School committee votes to hold event

BROCKTON – It initially appeared that a 124-year tradition wouldn’t be taking place in Brockton this year, but the school committee has unanimously decided that the show must go on.

The Huntington Memorial Day Parade will be held in 2024 for the 125th time, but it will occur at some point in June, likely weeks after the holiday that honors fallen service members.

Ward 6 school committee member Joyce Asack made a motion at Wednesday night’s special meeting to keep the parade going and vowed to help organize it to make sure it happens.

“It’s tradition,” she said. “We can’t get rid of tradition.”

More: Brockton Schools may cancel beloved 124-year-old parade to save money. Already too late?

The Huntington Parade was first held in 1897 to honor fallen soldiers and veterans. The parade was canceled in 2020 and 2021 due to the COVID-19 pandemic, but returned for its 123rd year in 2022.

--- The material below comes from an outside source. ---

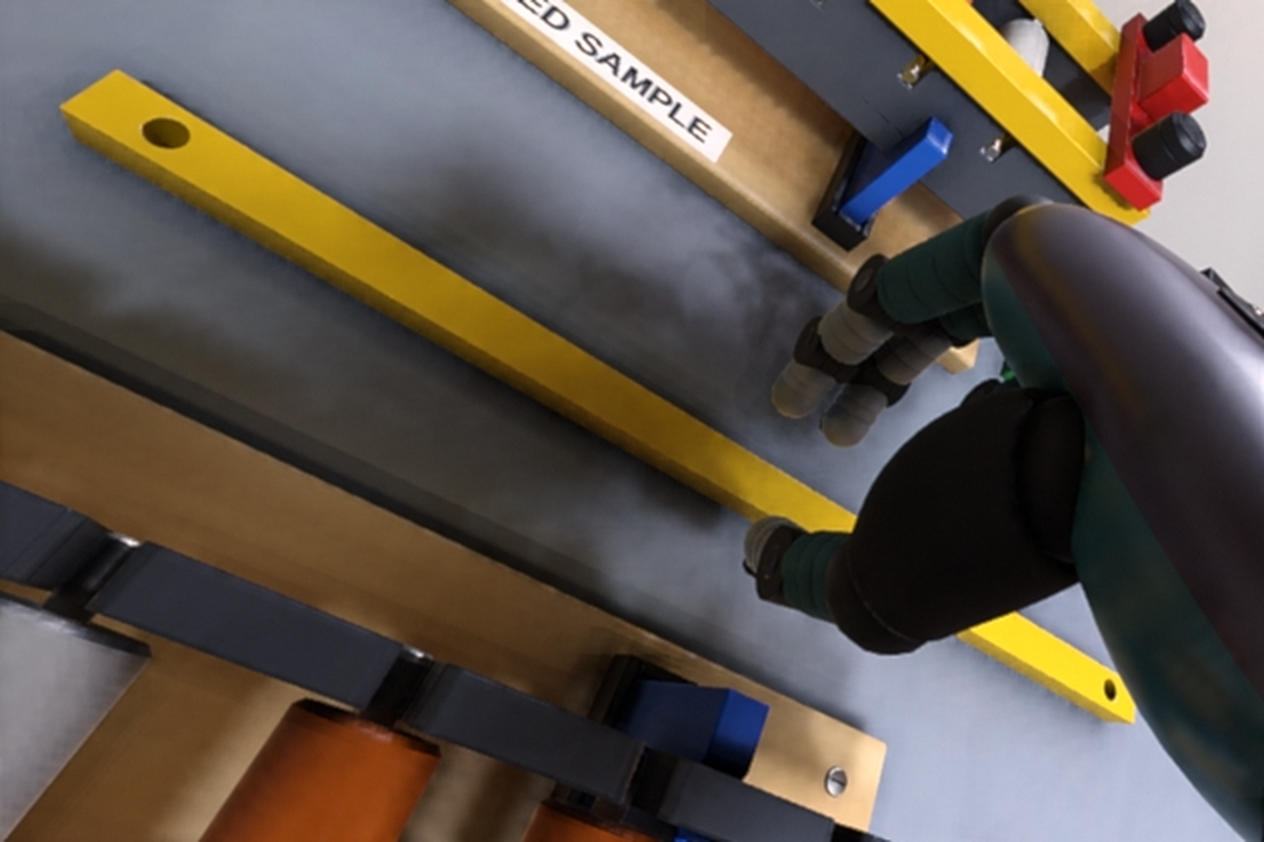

Acting Superintendent of Schools James Cobbs had told the school committee at a May 7 meeting that he had decided not to hold the parade this year because there are no students in the physical Huntington building, as well as the cost being prohibitive.

Cobbs said that City Council President Moises Rodrigues had put a $125,000 price tag on the parade, but Cobbs and Mayor Robert Sullivan didn’t believe that figure.

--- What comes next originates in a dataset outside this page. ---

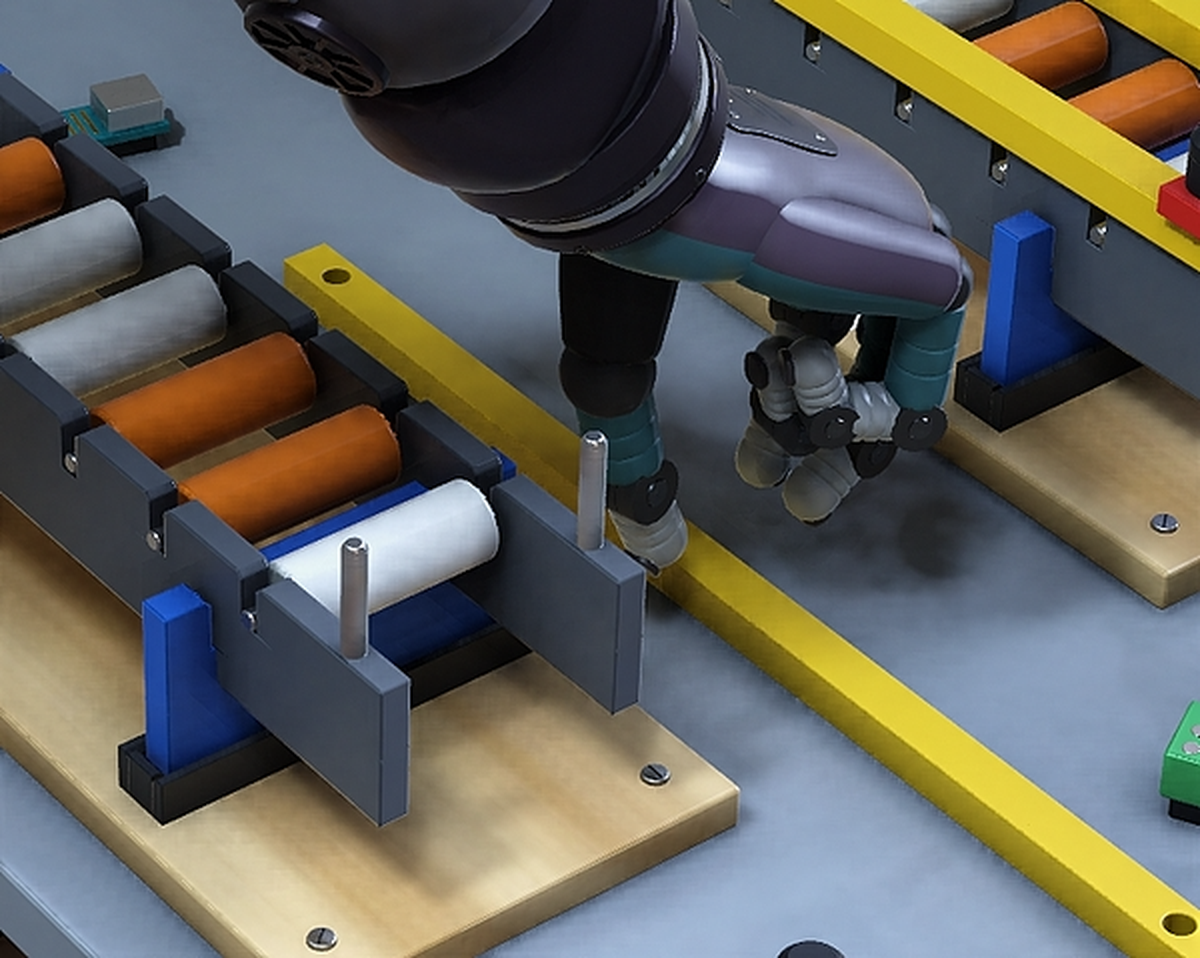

The Enterprise contacted Rodrigues last week to inquire about where he came up with the Huntington Parade cost, but didn’t receive a call back.

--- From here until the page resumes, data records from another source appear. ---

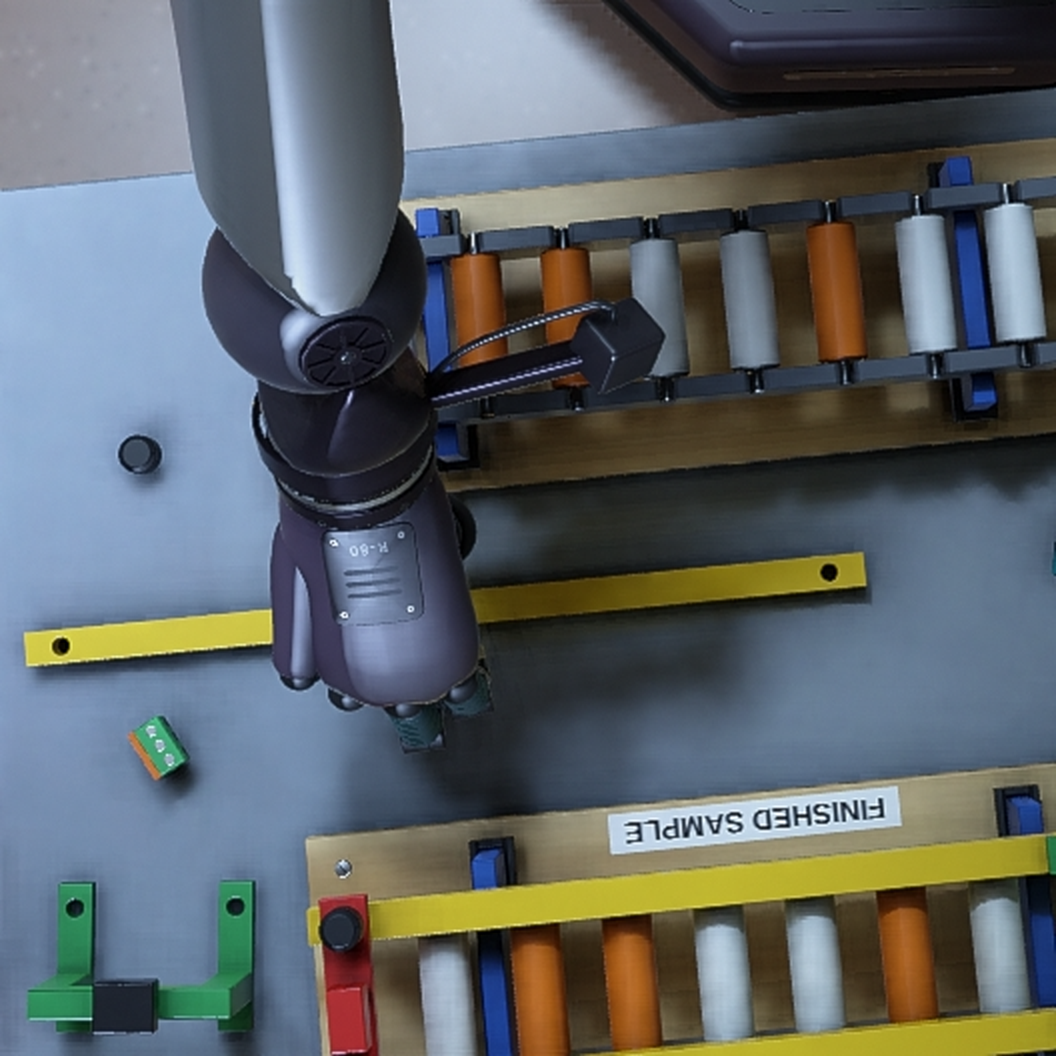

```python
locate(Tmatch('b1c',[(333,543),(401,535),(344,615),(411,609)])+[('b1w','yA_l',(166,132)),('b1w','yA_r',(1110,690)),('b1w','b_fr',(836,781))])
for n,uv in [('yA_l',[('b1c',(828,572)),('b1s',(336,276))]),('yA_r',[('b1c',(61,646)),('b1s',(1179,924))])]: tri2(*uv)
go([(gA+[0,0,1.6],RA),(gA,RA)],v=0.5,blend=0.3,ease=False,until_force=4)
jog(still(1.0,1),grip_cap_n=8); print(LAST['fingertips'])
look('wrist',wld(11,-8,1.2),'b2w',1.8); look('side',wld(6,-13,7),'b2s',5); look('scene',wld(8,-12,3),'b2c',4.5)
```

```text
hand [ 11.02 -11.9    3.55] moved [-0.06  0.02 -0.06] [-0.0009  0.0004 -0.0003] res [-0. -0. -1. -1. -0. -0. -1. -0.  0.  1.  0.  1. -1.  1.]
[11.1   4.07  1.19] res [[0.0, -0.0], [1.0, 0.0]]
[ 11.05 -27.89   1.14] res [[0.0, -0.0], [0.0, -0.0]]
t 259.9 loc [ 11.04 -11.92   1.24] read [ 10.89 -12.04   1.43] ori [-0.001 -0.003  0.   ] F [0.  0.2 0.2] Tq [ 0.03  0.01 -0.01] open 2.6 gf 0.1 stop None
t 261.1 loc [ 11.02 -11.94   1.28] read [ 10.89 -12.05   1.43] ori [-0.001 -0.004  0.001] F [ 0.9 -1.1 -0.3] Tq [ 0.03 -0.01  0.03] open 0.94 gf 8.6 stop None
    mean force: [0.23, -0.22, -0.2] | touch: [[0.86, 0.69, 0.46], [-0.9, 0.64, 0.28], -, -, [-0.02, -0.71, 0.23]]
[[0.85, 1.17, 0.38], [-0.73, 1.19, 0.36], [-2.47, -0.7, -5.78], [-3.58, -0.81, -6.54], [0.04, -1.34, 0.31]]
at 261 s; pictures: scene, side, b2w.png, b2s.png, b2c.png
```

At the May 7 meeting, the mayor asked Cobbs to come prepared for Wednesday night’s meeting with a cost of the parade so the committee could decide how to proceed.

Cobbs said Wednesday that he still didn’t have a cost estimate as he was working with the schools’ transportation department to go back to at least 2018 and figure out the price of the 13 buses to bring students to the parade. Cobbs did at least say that the $125,000 price tag was not correct.

The acting superintendent said at the May 7 meeting that if the parade really did cost over $100,000, that could instead fund two teachers as the school district deals with a shortfall that could total as much as $62.5 million between fiscal years 2023 and 2025.

Cobbs said another issue is the logistics of planning the parade and said it would be impossible for it to be held at this point in May. Memorial Day is Monday, May 27.

The superintendent said the most likely date at this point is June 14, which is Flag Day.

“Once we get the hard dollar amount, I’ll work with the CFO (Troy Clarkson) on the city side to see if there’s any additional money on the city side,” the mayor said.